Sunday, August 7, 2011

The Rebel Angels: A review

It is not a very easy book to read. However, it is totally worth it. It reminded me of Salman Rushdie's Midnight's children, though magic realism in this book is much more subtle and integrated. The sequel of this book What's bred in the bone contains many more explicit supernatural elements than does this book. However, I like it all the more for it.

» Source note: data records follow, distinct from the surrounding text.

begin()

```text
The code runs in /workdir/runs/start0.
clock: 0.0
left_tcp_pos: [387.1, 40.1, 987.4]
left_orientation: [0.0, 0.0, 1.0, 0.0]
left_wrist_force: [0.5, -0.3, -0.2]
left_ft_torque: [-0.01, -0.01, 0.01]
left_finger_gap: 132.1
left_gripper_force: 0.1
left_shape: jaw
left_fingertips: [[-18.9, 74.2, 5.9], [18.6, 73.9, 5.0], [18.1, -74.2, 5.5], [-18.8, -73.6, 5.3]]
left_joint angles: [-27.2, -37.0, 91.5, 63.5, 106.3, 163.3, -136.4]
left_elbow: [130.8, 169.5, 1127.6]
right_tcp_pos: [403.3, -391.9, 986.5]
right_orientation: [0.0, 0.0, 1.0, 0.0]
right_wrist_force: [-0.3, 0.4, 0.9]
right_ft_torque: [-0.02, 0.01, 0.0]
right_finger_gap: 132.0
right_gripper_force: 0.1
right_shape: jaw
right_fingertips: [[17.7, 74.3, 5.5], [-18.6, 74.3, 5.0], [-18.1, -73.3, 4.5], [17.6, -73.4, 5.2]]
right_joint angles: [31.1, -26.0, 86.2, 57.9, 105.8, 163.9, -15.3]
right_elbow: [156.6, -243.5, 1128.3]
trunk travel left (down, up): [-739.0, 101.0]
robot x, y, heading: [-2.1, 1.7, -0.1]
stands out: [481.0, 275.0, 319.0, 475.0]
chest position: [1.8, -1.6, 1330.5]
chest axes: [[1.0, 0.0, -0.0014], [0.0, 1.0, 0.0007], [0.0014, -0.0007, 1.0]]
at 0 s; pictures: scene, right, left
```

The pace of events never dies after the explosive and completely unwarranted introduction. The university atmosphere being built up feels construed in the beginning, but as one gets used to the eccentric characters and Gothic milieu of Spook university, a rich pasture from an imaginative mind emerges. The story is slow paced and borders on being a philosophical text. However, because of the setting of the story, it does not seem out of place. And the instances of philosophy are broken with patches of humor. Yes, the humor in most cases requires knowing some bits of Greek and Roman mythology and history, but the book does not go out of its way to make it hard. Actually, I would like to read the book once again just as I did Great Expectations in my school days, with annotations and helpful hints thrown along the way. The skill of Robertson Davies as a writer clearly shows through here.

This book is narrated via two different point of views, one of pastor Simon Darcourt and the other of Maria Magdalene Theotoky, a student pursuing a PhD in a field which can be vaguely related to medieval literature. They both have almost equal portions of the book dedicated to them with chapter names alternating between The new Aubrey and Second Paradise. The transitions are smooth and only at one point temporal interleaving comes into play, and that is during the climax.

Allusions to various other sources abound and the development of plot is intricate and subtle. The winning point of the book for me was the dry humor of Simon. The dry and cool manners of Arthur Cornish, the narcissist boasts of McVarish, the gypsy ways of Maria's mother and Maria's confounding attempts to distance herself, the crooked ways of Parlabane and the classical University settings and everything else too make it a memorable book.

This is a book about struggle to rid one of one's past and future, or one's fate. Also, entwined in it are love stories, from love of common gadje people to love of gypsies to love referred to as carnal knowledge to love which fringes on platonic and finally a kind which is nothing more than eternal friendship.

Overall, a very very enjoyable book. Highly recommended.